Stygocapitella subterranea Knöllner, 1934 View in CoL ; Karling, 1958; Westheide, 1966, 2008; Schmidt, 1969, 1970; Riser, 1980, 1984; Purschke, 1986, 1987, 1999, 2006; Worsfold & Dyer, 1997; Schmidt & Westheide, 2000; Worsfold, 2006; Purschke & Fursman, 2005; Purschke & Jördens, 2007

Types and material examined. Neotype: female, Germany: Schilksee , N 54° 25.432' / E 010° 10.484', high water line + 2 m at a depth of 30–45 cm, coll. Natural History Museum of the University of Oslo ( NHMO C6961). Additional material GoogleMaps : Germany: Schilksee , N 54° 25.432' / E 010° 10.484', high water line + 2 m at a depth of 30–45 cm, 2 females, 2 males & 1 immature. coll. Natural History Museum of the University of Oslo ( NHMO C6962). Besides the neotype and mature additional material six specimens for molecular work and two for SEM have examined. GoogleMaps

Diagnosis. A broadly rounded prostomium and a peristomium followed by 13 segments of which 10 bear chaetae and a rounded pygidium. The first chaetigerous segment possesses two bilimbate chaetae with a whip-like extension, two bilimbate and two forked chaetae, the second one three bilimbate and two forked chaetae and all following ones two bilimbate and two forked chaetae.

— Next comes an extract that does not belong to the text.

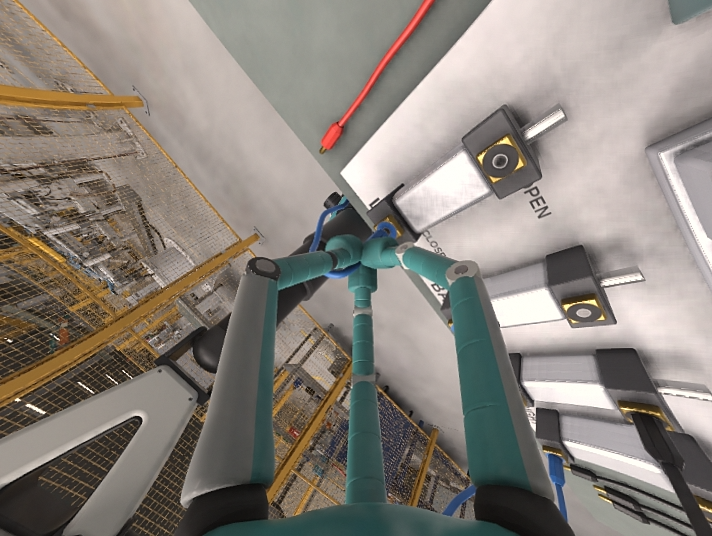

Description. Color: White-transparent with slight iridescence at the surface.

Size: 1.5–2.7 mm, width 200–320 µm (based on literature and results herein).

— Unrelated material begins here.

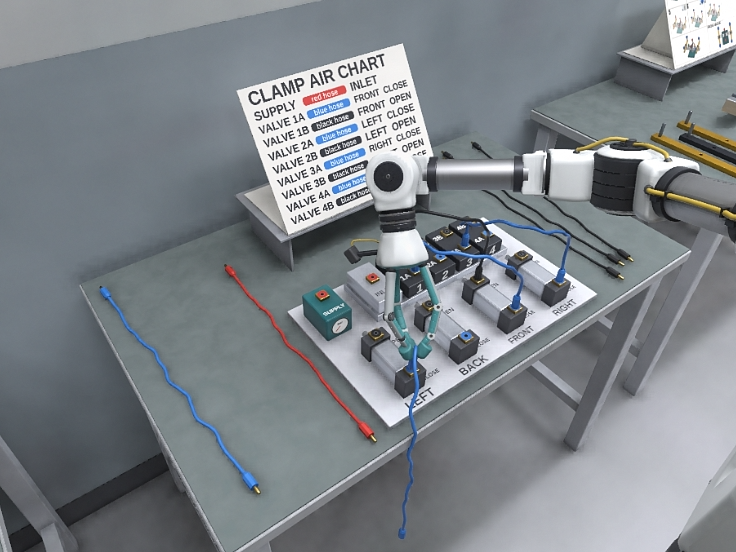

The body comprises a prostomium without appendages, a peristomium bearing the mouth opening, 13 segments and a round pygidium. 1st to 12th segment biannulated. Chaetae in a pair of ventrolateral bundles are present at segments two to 11 in the first ring of each segment. Two bilimbate chaetae with whip-like extensions are present in the second segment in each bundle. At least two bilimbate and two forked chaetae are present in each bundle of all following segments with chaetae. The third segment has one additional bilimbate chaetae in each bundle. The forked chaetae possess four to six regular teeth between the stronger outer prongs, but these teeth are difficult to determine by light microscopy only. Gonochoristic sexes are present. In males the paired spermioducts open ventrally in segment 10 and in females the genital pores are located at the ventral boundary between the 10th and 11th segment. One or two vitellogenic oocytes can be observed at a time.

Habitat & Distribution: Specimens predominantly occur at beaches with medium-sized sand grains at or above the higher water level up to a depth of 90 cm. Especially at beaches with low tidal exposure specimens might occur substantially above the waterline. Specimens are known from a wide distribution in Europe comprising the Northern Atlantic (Norwegian north coast), the North Sea (English, German, & Swedish west coast), the Baltic Sea (German & Swedish south coast), the Eastern Atlantic Ocean (English & French west coast), the Mediterranean Sea (French & Tunisian coast), and the Black Sea (Romanian coast). Records have also been reported from the Western Atlantic Ocean (Massachusetts, Maine, New Brunswick), the Eastern Pacific Ocean (California, Washington, USA; Vancouver Island, Canada) and New Zealand in the southern hemisphere.

Remarks. No holotypus had been deposited for S. subterranea with its first description based on specimens collected from the beach in Schilksee ( Germany). Additionally, no neotypus in any later description or report has been assigned as well. Therefore, we emend this situation herein by assigning a neotypus for S. subterranea from its type locality in Schilksee ( Germany) as well as several specimens as additional material. Although all segments are reported as being biannulated (e.g., Westheide, 2008) this is obviously not the case for the last segment which comprises only one ring and is only half the size of the proceeding segment. This is in accordance with Karling’s (1958: p. 312) observations.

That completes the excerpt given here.